Talk about yourself for a bit
I'm James. I'm 16. I was diagnosed with Asperger's when I was about six. I was a violent lonely little kid, but I've learned, and now I'm just a calm, laid back happy guy. I love music, though I have no musical talent, listening is all I need. I like to read as well. I love learning about history and psychology, and I like to have philosophical discussions. Then just as much I enjoy just having a good time.
_________________
Confucius say - Man who stand on toilet high on pot.
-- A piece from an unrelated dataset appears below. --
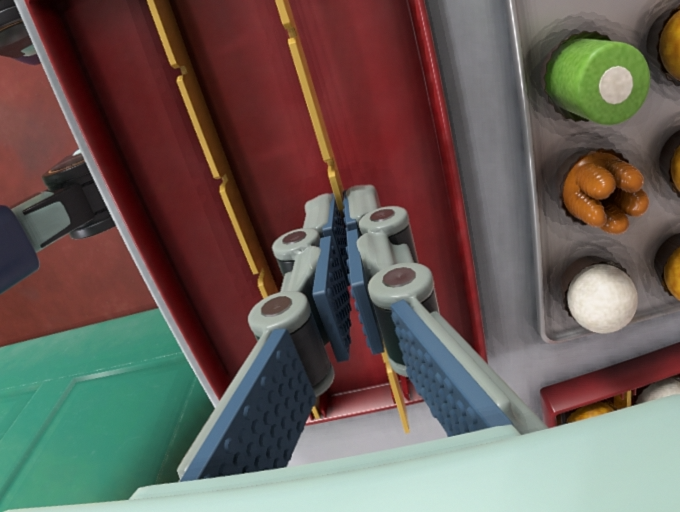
http://www.facebook.com/jamesp420
I'm 42 and recently self diagnosed. After going through life incapable of making friends, unable to develop any personal relationship I had pretty much given up on any happiness in my life. I thought I was the only one with these problems, the only one who had felt this pain.
A few weeks ago I saw a story on "Good Morning America" about a couple with autism who had fallen in love. After seeing the story I had an AHA moment. I did some research and after reading about asperger's realized I had found out why I was the way I was.
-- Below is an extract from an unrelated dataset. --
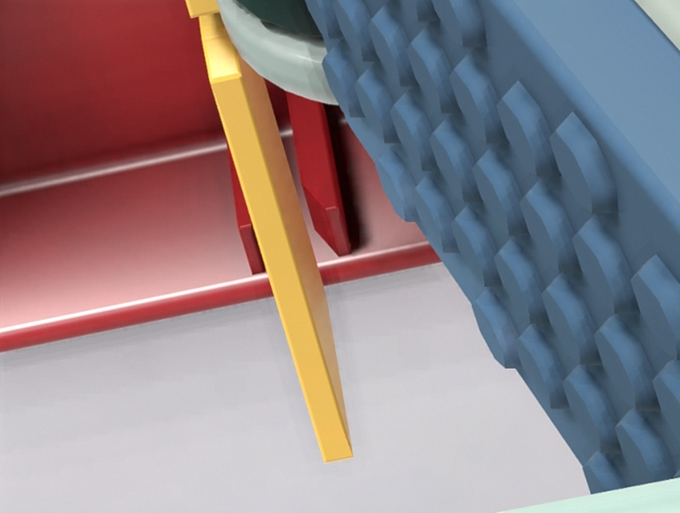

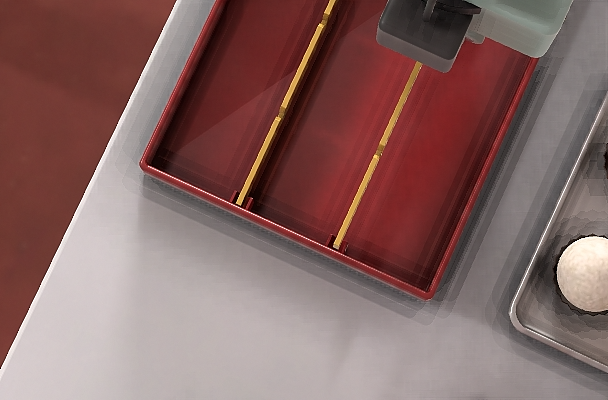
I felt such a relief, knowing I wasn't alone. Knowing there were others who have suffered through the loneliness and been able to overcome some of the difficulties aspies face has helped. I know that I have a lot to work out but at least now I have reason to believe I can do this. I can make something good come out of my life.
google "Couple Lives With Autism, Comfort of Each Other" if you would like to see the GMA story.
glenna74
Yellow-bellied Woodpecker
Joined: 11 Mar 2009
Age: 50
Gender: Female
Posts: 51
Location: Small Town, Eastern Ontario
My turn to introduce myself!
I was identified as gifted as a kid, thought most people were idiots and never understood (and still don't, frankly) the appeal of the weekly drunkfest that my peers engaged in as we grew older, or other of their various cultural (!) pursuits (sports, etc). I'm now married and have 2 kids. My eldest daughter was diagnosed as having AS last year and since then I've read quite a bit about it and feel that had someone been looking, I'd probably fall under that category, too. As would my husband.
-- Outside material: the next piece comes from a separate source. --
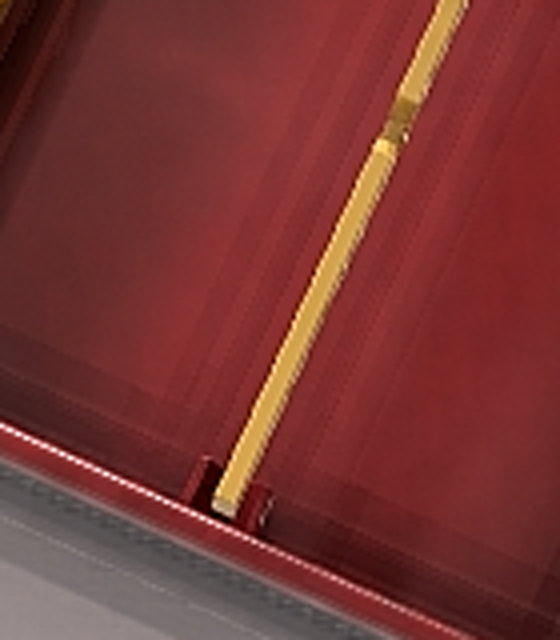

I feel way awkward posting here without an official dx, but am doing so anyway... I think maybe in an effort to feel proactive in some capacity as I wait for April 3. On that day, DH and I will be tested to see were, if at all, we fall on the spectrum.
808fish
Emu Egg
Joined: 12 Mar 2009
Age: 34
Gender: Male
Posts: 2
Location: Halfway between Here and There
Hallo!
My name is Anthony. I'm 18, I was diagnosed with Aspergers Syndrome. I believe that was when I was 11. I have a horrible memory for dates and times.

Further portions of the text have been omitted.